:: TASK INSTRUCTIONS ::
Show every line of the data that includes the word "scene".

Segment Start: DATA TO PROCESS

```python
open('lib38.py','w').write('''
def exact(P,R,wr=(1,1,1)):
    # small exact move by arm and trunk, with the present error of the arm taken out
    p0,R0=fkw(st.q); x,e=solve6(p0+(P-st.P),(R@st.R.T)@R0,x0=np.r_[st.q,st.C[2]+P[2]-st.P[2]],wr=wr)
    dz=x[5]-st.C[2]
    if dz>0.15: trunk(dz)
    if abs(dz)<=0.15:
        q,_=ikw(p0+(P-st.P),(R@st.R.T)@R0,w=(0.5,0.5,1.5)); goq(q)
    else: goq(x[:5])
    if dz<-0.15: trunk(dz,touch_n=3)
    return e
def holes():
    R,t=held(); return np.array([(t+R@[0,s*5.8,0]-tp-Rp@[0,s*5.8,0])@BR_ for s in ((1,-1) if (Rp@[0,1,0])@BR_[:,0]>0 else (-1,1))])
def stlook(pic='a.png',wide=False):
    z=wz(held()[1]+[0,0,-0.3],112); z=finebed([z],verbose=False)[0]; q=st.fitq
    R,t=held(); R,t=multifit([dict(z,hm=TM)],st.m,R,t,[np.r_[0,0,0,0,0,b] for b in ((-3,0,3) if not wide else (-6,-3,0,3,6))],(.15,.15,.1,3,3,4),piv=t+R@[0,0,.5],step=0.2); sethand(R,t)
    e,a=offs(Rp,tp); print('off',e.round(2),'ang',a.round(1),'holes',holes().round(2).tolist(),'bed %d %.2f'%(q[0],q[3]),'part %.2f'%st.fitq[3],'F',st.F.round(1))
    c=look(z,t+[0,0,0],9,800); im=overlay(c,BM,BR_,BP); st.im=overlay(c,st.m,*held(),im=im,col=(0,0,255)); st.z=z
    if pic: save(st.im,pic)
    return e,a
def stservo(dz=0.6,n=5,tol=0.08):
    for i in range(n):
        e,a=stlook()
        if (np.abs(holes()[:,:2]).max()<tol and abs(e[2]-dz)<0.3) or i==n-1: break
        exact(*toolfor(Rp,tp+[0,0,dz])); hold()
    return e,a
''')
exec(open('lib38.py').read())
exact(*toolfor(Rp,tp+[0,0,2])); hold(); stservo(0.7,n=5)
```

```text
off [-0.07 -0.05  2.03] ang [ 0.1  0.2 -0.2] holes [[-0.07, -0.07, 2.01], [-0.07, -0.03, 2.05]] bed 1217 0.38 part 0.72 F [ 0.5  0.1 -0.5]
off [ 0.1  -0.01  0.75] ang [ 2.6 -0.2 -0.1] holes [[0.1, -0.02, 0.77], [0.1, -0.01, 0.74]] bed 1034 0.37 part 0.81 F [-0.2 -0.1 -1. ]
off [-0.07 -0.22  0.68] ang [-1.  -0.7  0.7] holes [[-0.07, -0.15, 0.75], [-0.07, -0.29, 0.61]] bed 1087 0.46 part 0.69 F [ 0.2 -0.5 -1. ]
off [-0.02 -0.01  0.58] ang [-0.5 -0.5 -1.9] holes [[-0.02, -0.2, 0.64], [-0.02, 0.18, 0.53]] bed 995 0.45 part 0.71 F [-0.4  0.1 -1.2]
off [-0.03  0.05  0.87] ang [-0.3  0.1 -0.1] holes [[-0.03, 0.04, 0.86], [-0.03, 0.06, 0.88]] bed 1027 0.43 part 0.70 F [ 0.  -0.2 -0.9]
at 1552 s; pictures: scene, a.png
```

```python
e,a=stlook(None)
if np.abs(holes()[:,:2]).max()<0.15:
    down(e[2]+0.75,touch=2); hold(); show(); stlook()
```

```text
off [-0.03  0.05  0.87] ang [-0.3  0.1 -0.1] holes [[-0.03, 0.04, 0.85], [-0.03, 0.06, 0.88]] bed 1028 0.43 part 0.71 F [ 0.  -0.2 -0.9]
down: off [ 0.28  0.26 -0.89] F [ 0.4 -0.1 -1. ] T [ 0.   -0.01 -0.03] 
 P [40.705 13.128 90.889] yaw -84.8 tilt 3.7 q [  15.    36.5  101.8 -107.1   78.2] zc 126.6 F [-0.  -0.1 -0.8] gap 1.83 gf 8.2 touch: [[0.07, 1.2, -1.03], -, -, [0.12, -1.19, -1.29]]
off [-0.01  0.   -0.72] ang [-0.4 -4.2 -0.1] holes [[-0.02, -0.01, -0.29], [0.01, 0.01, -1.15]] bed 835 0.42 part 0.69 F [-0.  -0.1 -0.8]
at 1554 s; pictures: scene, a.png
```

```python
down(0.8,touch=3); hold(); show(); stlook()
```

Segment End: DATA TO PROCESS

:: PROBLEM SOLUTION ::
at 1552 s; pictures: scene, a.png
at 1554 s; pictures: scene, a.png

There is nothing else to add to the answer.